The entire piece is an apology for a guilty conscience. You don't like boring matches because you pay for subscriptions to PPV channels to watch them.

Football matches are live events first and foremost, not television events: a discrepancy of numbers changes nothing, it merely refers to the expertise with which broadcast media has hijacked a love of the game.

"The sin of entertainment": the greatest sin, for you, is the joy that comes only from relief when cast against the shadows of a tedious nil-nil on the horizon and a misspent afternoon. The joy that comes from magic on the wings, wrestled from an hour of stultifying midfield scrimmaging.

If a game is boring, you just change the channel. You have no right to talk about entertainment in football, nor any authority to discuss the puritanism of supporters who attend matches.

Only wrestlers treat sport as entertainment. Football is not entertainment. Your inability to make that distinction is appalling, and a measure of the extent to which your interest and understanding of the game of football is mediated by television.

Richard Whittall said...

Again, there's the assumption that, because I live in Canada, therefore I don't know anything about watching live football. Forget TFC, what of Varsity stadium WCQs for years and years, the Lynx, the CSL, the Blizzard, Metro Croatia, Toronto City, Toronto Ulster United...live soccer in Canada is not a novelty. To preach to me about televised soccer is arrogance in the extreme.

And spare me the dime store psychology. I would recommend anyone who thinks they are somehow dodging the corporatist "infiltration" by pushing the community cred of the holy game of soccer should have a gander at Plenderleith's latest in WSC.
You're peddling the same line as FIFA, and Coca Cola.

I also pointed out in the comments I don't consider defensive parlays to be boring. I do consider shit, foul-ridden, long-ball out to touch, no shots on goal football to be the last bastion of footballing scoundrels.

Irish Berliner said...

Thank God. A voice of reason. Excellent post.
Be warned however. Anyone who dares question football for its entertainment value is considered a heathen or, at the very least, an uneducated novice who doesn't know as much about the game as 'real fans' who do.

Anonymous said...

Referring me to Plenderleith is cowardice masquerading as careerism. Why drag the WSC writer who reviews blogs into this?

Oh, of course. He reviews blogs.

Besides, I'm a subscriber to WSC. That's right, I too have read the widely available article which you refer me to as a substitute for defending your own position. And yet you find it in yourself to dismiss me as 'arrogant'?

Does Ian advocate greater commercialism? No. That, however, doesn't make you any less prepared to seize upon his criticisms of the jumped-up fireworks advert that is the World Cup and use them to your own ill-informed ends.

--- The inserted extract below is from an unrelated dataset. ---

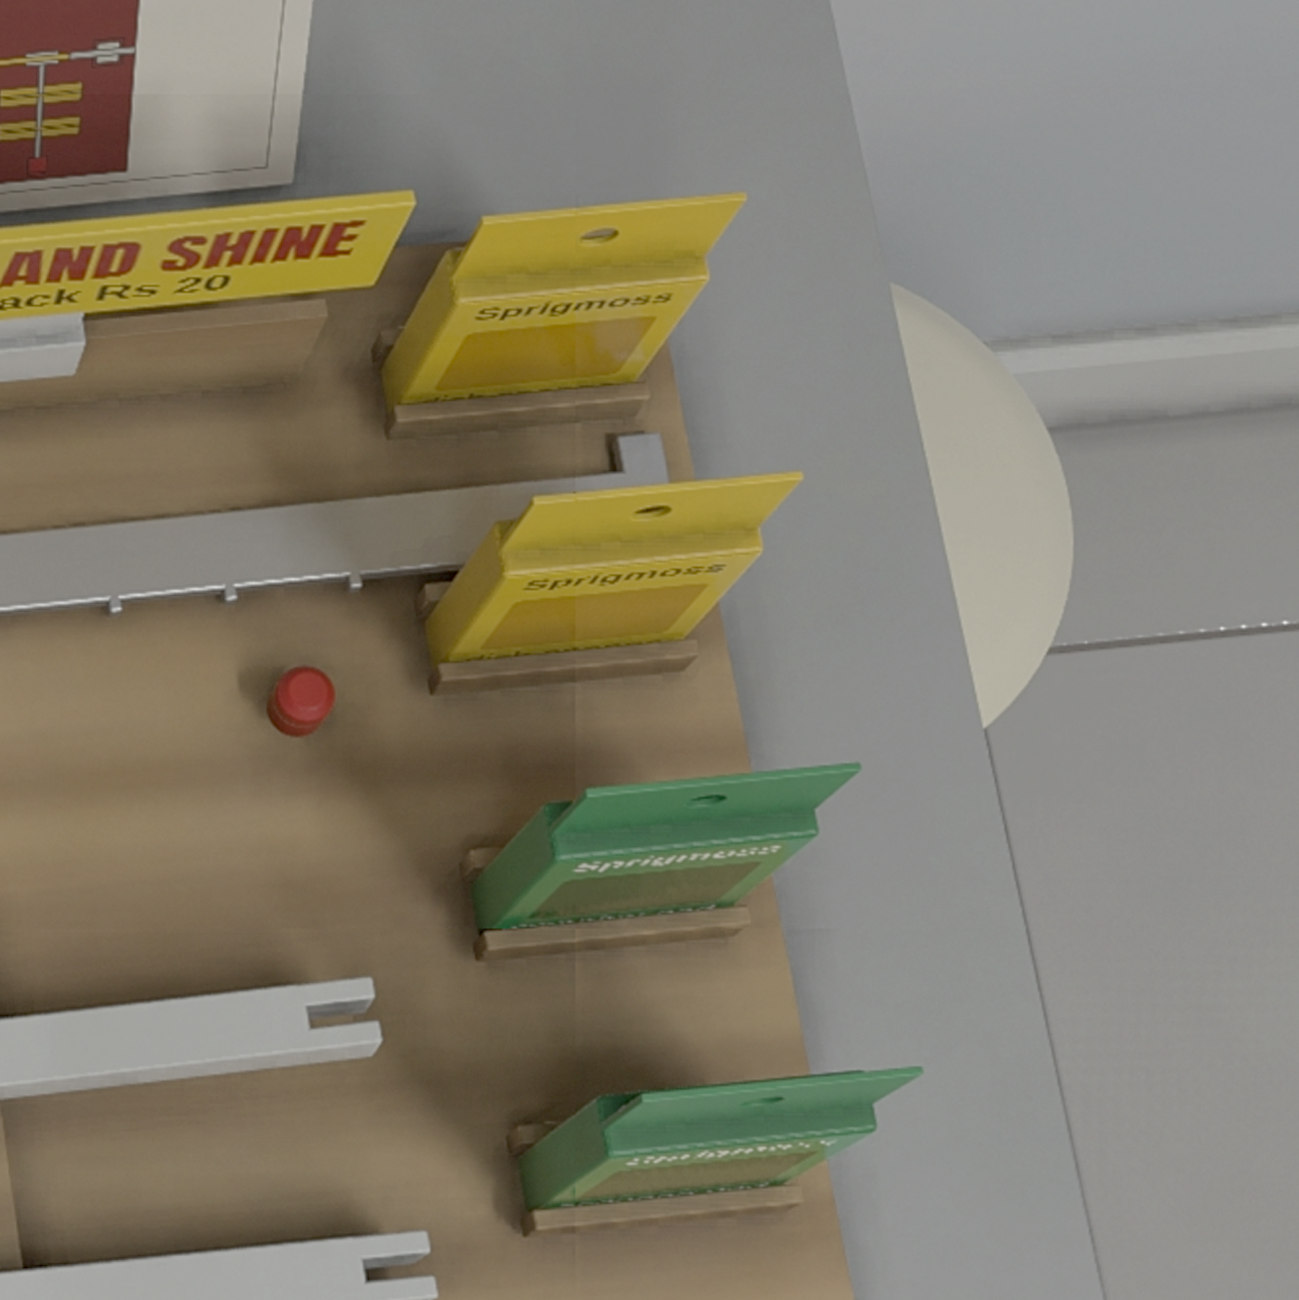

You advocate greater commercialism of the game and yet descry FIFA in the same article. You say I am peddling the FIFA line, yet you show no understanding of the inner workings of FIFA, nor of the discrepancy between FIFA's hyperbole (crude ideology) and FIFA's practice. Given that you claim to be inspired by Glanville, that is disappointing to say the least.

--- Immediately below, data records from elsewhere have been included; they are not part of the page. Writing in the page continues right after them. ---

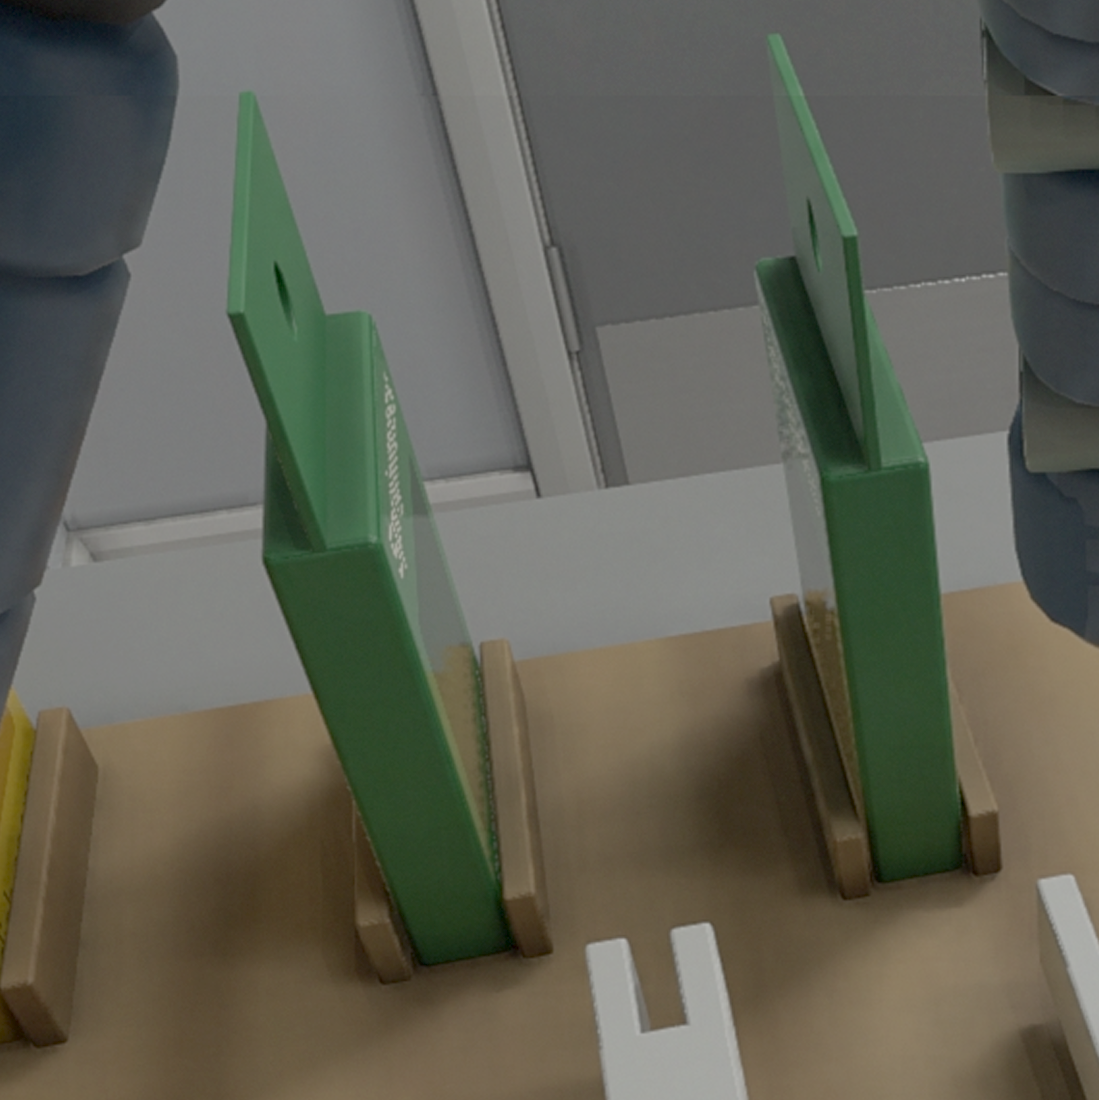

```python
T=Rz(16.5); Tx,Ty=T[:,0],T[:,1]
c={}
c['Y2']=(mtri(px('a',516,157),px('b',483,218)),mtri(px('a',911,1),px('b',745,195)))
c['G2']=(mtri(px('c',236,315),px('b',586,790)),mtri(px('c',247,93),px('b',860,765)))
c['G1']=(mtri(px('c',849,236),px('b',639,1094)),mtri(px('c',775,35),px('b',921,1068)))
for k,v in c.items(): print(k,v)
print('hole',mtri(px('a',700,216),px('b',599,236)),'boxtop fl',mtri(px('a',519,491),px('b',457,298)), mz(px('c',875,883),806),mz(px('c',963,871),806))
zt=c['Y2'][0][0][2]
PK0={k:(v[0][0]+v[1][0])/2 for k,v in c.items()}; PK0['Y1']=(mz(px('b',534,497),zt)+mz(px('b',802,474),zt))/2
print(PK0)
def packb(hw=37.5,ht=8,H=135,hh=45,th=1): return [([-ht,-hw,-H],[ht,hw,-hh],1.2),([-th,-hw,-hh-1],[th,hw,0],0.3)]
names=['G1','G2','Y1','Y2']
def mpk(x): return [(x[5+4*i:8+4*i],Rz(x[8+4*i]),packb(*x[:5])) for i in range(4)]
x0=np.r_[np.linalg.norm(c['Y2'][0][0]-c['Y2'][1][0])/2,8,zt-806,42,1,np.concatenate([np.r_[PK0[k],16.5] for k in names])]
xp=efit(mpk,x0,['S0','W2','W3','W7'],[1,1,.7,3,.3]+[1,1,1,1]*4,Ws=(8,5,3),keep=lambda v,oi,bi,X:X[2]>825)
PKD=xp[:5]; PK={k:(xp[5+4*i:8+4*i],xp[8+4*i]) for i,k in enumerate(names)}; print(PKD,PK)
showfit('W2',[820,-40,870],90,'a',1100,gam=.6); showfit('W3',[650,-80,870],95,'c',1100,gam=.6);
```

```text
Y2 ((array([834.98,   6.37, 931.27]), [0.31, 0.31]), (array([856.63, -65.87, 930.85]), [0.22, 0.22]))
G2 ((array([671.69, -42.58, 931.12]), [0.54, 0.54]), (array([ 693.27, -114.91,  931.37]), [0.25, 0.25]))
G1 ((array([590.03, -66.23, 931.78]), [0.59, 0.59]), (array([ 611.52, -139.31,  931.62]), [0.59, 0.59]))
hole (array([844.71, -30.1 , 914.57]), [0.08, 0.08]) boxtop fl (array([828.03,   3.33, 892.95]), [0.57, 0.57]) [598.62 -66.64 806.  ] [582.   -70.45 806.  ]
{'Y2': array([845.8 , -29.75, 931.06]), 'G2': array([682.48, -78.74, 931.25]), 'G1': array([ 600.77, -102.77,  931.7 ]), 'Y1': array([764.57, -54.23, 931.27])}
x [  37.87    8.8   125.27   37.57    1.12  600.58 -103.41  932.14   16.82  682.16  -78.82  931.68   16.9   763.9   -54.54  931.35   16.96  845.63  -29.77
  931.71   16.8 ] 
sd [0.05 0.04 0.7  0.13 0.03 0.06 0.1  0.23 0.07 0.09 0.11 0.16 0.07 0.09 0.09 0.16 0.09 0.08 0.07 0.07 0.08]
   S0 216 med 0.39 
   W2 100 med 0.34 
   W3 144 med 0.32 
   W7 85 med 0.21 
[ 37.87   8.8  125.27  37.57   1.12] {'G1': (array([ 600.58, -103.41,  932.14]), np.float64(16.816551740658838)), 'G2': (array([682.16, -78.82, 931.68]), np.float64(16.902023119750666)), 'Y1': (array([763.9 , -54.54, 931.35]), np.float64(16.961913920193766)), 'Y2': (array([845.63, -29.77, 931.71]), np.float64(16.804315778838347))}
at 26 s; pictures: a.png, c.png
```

My charge - that you find "football puritans" such a dubious prospect because they clash so starkly with your own agnosticism - remains unanswered. Besides, if you were more canny in exploiting your obvious confusion you could use it as your USP. Then you'd have some copy worth selling.

Anonymous said...

I enjoyed this post Mr Whittall,

I'd just like to throw in my two cents, if you don't mind.

I accept that there are a lot of 'soccer puritans', and I also accept that, as a non-European, a lot of it must seen incredibly patronising. And to be fair - a lot of it simply is patronising...

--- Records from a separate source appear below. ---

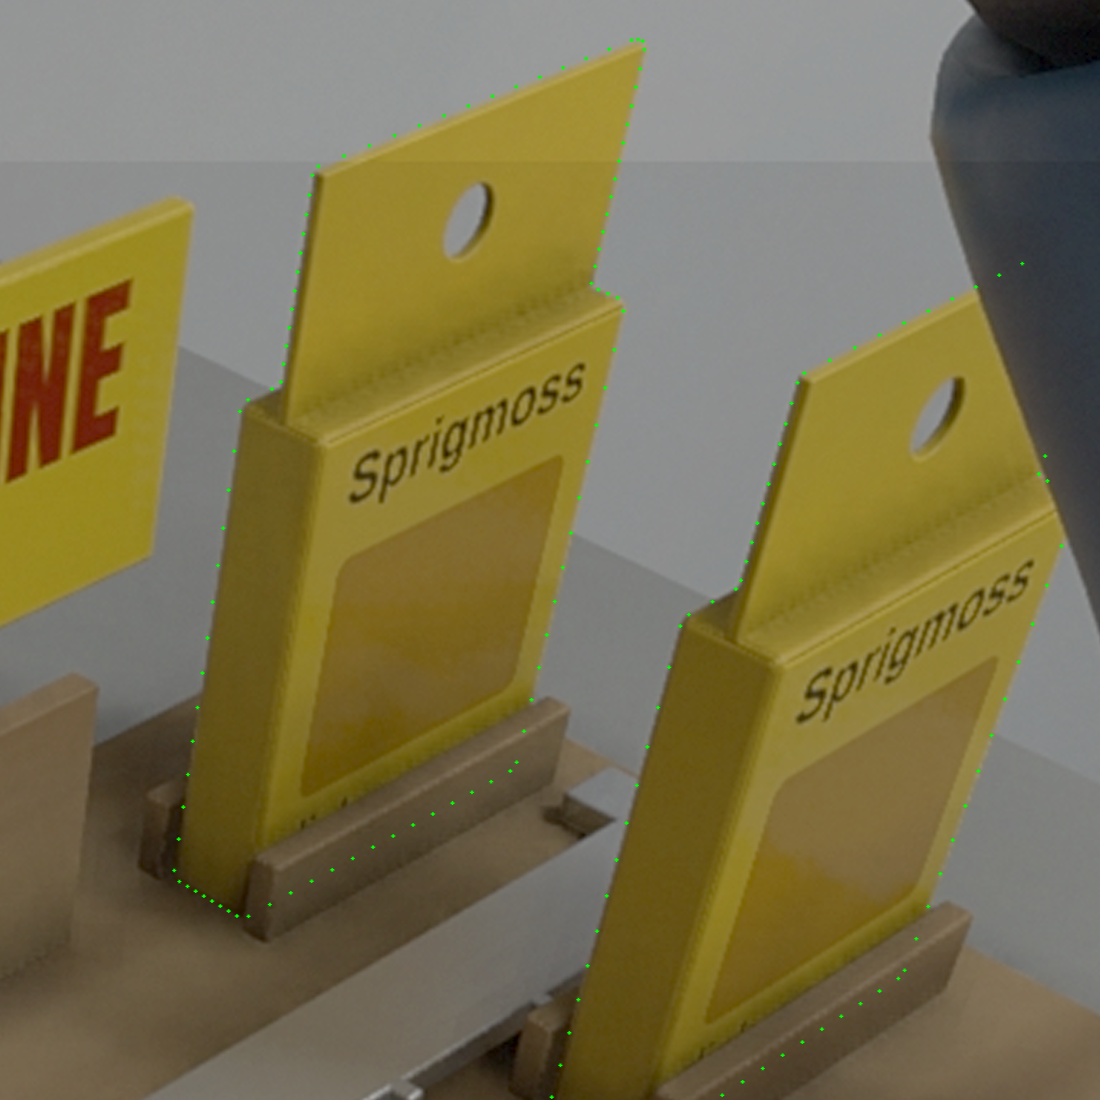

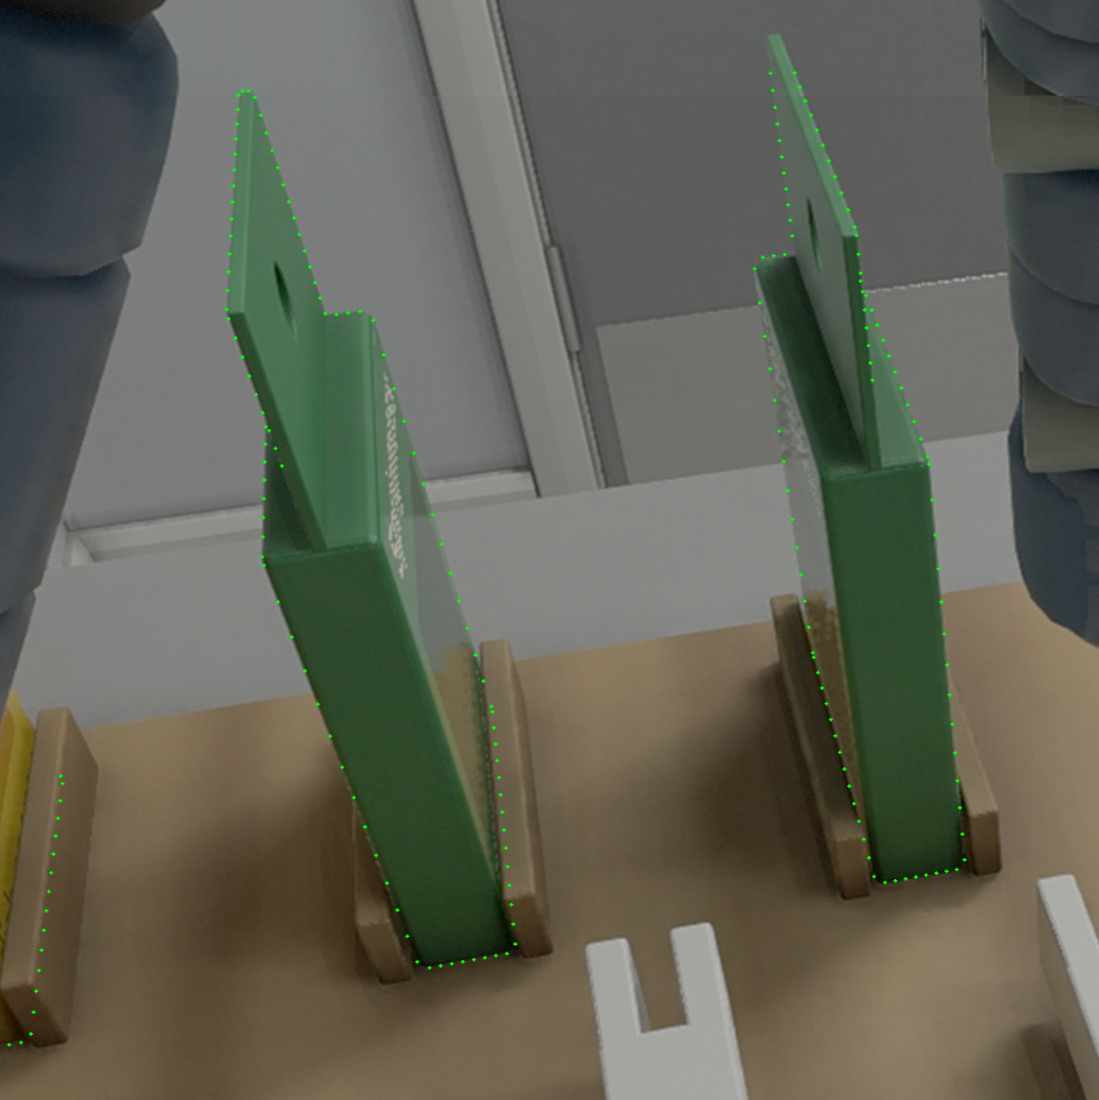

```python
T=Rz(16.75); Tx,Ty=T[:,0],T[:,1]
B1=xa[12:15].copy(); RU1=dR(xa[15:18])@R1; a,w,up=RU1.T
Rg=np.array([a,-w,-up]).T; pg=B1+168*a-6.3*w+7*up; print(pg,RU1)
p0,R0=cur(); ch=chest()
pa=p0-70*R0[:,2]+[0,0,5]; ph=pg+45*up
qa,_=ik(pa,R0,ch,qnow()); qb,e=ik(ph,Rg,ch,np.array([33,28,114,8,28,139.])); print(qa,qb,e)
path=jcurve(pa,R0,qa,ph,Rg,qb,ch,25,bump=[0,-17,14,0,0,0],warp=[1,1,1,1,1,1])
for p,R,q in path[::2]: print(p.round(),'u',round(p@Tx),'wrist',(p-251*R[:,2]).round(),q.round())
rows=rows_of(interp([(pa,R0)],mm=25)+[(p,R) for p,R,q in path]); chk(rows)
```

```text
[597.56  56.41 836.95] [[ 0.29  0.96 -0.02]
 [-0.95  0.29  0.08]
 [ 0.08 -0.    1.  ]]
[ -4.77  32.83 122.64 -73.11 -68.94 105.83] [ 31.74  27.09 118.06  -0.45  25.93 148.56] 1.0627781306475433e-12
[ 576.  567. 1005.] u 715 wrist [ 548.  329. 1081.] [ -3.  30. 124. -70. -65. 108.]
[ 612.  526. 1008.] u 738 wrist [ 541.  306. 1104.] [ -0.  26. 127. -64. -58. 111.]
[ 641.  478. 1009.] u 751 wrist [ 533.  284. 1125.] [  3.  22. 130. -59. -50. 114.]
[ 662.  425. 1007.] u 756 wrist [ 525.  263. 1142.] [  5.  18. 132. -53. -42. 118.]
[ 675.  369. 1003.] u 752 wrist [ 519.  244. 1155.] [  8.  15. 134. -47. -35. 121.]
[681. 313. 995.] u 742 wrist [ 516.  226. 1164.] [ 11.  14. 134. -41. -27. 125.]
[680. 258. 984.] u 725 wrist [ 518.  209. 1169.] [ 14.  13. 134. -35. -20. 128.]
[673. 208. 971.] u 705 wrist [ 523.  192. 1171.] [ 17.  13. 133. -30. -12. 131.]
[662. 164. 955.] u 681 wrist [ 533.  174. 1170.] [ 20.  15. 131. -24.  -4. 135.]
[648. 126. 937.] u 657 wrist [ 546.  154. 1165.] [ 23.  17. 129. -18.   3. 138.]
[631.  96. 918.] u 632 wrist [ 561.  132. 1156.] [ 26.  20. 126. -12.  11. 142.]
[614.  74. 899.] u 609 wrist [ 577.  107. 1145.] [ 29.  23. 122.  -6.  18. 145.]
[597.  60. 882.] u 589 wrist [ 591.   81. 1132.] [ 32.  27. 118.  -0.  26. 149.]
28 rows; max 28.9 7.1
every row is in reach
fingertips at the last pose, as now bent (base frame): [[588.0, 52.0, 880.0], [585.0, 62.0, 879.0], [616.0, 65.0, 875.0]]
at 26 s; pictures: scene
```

As an English football fan though, I do see a certain amount of sense in some of it, mainly with regard to the Spanish team. While Spain won the majority of their games 1-0, I found some of their games hugely entertaining - if only because I am not used to seeing that level of skill, control, passing, on display. Watching England was a hideous experience at this world cup - and yet those players all play with a fair degree of success in the Premier League, week in, week out - a league which is (generally) praised for producing 'entertaining' football.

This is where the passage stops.